De los Lakers, cuando aún tenían sede en Minneápolis, se marchó George Mikan, y siguieron ganando. Ya en Los Ángeles, la segunda mejor franquicia de la historia de la NBA prescindió de Wilt Chamberlain sin que su palmarés lo notase. En los noventa, se fueron retirando los genios del «showtime» (Magic, Kareem, Worthy…) y llegó Shaquille para seguir sumando campeonatos. Y más pronto que tarde se terminará yendo Pau Gasol, que siendo un maravilloso jugador no es digno de lamer las suelas de las botas de los citados, sin que ello suponga ningún trauma. Las instituciones alcanzan la grandeza cuando logran sobreponerse al fulanismo. Justo lo contrario que los Bulls de Jordan. Ni siquiera Kobe puede determinar la política deportiva de los Lakers. Someterse a los caprichos de una estrella es el camino más recto hacia el fracaso. Dos campeonatos de la NBA, los primeros anillos que se calza un español, han metido a Pau en la historia y deben llevarlo en breve al «Hall of Fame». El pívot catalán ha completado con éxito la misión que lo llevó hasta California y ahora debe centrarse en el único logro que le falta a una carrera fantástica: la medalla de oro olímpica. Si para ello debe sacrificar su temporada en los Lakers por un destino menos exigente (Orlando, Houston…) que le permita llegar fresco a Londres, bienvenido sea el desprecio de los angelinos. Ya pagarán los yanquis su soberbia en los Juegos. En un universo tan profesionalizado, no debe escandalizarnos que las franquicias miren por sus intereses y los jugadores por los suyos. A tu Atleti, vecina, le ha ido mejor desde que se fue Lady Mechitas.
Lucas Haurie
Ángeles sin alma
Cuando llegaron los éxitos se buscó a otro para liderarlos y cuando llegaron torcidas para los Lakers, se le señaló como cabeza de turco.
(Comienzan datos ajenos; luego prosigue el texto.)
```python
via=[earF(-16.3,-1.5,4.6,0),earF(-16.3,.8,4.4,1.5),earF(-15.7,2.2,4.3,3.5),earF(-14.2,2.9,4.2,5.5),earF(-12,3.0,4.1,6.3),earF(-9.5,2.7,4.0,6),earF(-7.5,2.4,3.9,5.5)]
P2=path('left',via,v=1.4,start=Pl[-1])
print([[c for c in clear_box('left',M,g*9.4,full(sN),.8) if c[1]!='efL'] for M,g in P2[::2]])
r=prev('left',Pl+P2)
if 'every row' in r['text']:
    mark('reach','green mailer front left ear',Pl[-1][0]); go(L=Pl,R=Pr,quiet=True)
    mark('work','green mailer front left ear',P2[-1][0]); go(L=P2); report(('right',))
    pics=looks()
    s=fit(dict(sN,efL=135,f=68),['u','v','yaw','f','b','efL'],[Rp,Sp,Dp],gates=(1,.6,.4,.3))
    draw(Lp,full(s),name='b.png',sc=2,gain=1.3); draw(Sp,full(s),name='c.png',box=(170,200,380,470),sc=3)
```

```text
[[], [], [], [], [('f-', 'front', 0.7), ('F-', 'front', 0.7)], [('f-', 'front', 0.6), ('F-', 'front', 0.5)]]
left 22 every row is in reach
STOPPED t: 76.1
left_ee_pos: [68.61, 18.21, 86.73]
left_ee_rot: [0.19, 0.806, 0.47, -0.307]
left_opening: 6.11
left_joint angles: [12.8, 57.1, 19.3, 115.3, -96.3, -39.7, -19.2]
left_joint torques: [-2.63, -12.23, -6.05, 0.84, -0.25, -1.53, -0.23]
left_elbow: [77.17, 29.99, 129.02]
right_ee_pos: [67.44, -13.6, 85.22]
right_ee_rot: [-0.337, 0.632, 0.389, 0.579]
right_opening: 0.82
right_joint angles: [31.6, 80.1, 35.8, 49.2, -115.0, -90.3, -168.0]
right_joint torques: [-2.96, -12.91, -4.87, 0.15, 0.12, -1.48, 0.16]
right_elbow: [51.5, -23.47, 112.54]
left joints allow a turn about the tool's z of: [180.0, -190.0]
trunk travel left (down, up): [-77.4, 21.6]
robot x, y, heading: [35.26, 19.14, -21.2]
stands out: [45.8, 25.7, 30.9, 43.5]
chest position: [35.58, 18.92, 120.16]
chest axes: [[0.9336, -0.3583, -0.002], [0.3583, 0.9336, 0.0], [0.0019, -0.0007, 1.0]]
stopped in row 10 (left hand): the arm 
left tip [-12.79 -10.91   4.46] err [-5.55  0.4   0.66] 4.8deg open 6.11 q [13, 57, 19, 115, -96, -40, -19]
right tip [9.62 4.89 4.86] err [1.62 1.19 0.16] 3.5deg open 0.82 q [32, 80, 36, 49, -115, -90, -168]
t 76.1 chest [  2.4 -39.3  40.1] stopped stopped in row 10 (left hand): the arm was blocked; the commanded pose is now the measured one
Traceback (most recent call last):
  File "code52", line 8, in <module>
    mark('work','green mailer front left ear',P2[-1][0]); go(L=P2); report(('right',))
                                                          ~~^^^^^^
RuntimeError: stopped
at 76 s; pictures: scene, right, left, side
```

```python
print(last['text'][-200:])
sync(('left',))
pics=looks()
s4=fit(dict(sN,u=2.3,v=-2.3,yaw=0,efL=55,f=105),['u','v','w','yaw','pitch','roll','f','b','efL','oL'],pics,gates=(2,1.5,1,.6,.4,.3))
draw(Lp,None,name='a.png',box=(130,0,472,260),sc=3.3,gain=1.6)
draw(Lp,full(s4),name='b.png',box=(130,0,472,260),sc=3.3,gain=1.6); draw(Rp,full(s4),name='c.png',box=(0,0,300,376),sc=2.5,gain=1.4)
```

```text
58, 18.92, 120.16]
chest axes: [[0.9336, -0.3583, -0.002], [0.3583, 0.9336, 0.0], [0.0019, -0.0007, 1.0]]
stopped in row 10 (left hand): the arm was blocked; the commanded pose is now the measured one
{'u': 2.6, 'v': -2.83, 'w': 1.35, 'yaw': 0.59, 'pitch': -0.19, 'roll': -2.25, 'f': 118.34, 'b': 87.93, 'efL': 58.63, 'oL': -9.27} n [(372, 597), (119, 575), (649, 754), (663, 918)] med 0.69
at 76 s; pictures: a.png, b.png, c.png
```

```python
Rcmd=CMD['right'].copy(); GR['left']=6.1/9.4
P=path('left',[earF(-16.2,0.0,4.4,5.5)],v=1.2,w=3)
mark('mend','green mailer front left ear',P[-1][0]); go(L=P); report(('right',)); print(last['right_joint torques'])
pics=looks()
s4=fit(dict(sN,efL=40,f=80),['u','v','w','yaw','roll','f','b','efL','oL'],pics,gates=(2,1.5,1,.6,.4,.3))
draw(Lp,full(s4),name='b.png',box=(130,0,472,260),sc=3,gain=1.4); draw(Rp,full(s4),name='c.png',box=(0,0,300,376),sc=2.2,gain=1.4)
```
Ni siquiera en la segunda mitad de los años ochenta, lustro esplendoroso en el que el baloncesto de la NBA consumía algunas horas de mi ocio juvenil y tontuno, fue una de los Lakers. Ni Magic, ni Worthy, ni Abdul-Jabbar hicieron nunca palpitar mi adolescente corazón, entregado con ímpetu y fervor a los «Bad Boys» residentes en Detroit. Me encantaría decirles que las razones de mi apego a los Pistons tuvieron algo que ver con su juego físico y su espíritu luchador, o con las virguerías de Thomas, con la sólida presencia bajo los aros de Laimbeer o con el carisma de Vinnie Johnson, pero mentiría. Lo mío con aquel grupete de corajudos jugadores residía en el macarra de Dennis Rodman, un estrambote humano que alternaba grandes dosis de talento con chafarrinones de dar mucha vergüenza ajena. Nunca fui de los Lakers hasta que apareció Gasol en Los Ángeles y entonces mi primer vistazo a la prensa (después del Atleti, claro) ha sido siempre para Pau. A Pau, a mi Pau de mi vida, no le han tratado en los Lakers como creo que se ha ganado. Cuando llegaron los éxitos, se buscó siempre a otro para liderarlos. Cuando llegaron torcidas, se le señaló como cabeza de turco. Se olvidaron entonces estadísticas, números, se tiraron a la basura decenas de gestos, renuncias, sacrificios, esfuerzos y una actitud impecable que siempre favoreció al grupo. Nada de eso cuenta en una franquicia sin alma que se ha abierto de capote a las primeras de cambio y que ha mostrado que, incluso como negocio, es de usar y tirar. Que les vaya con viento fresco, señores. Demasiado pollo para tan poco arroz.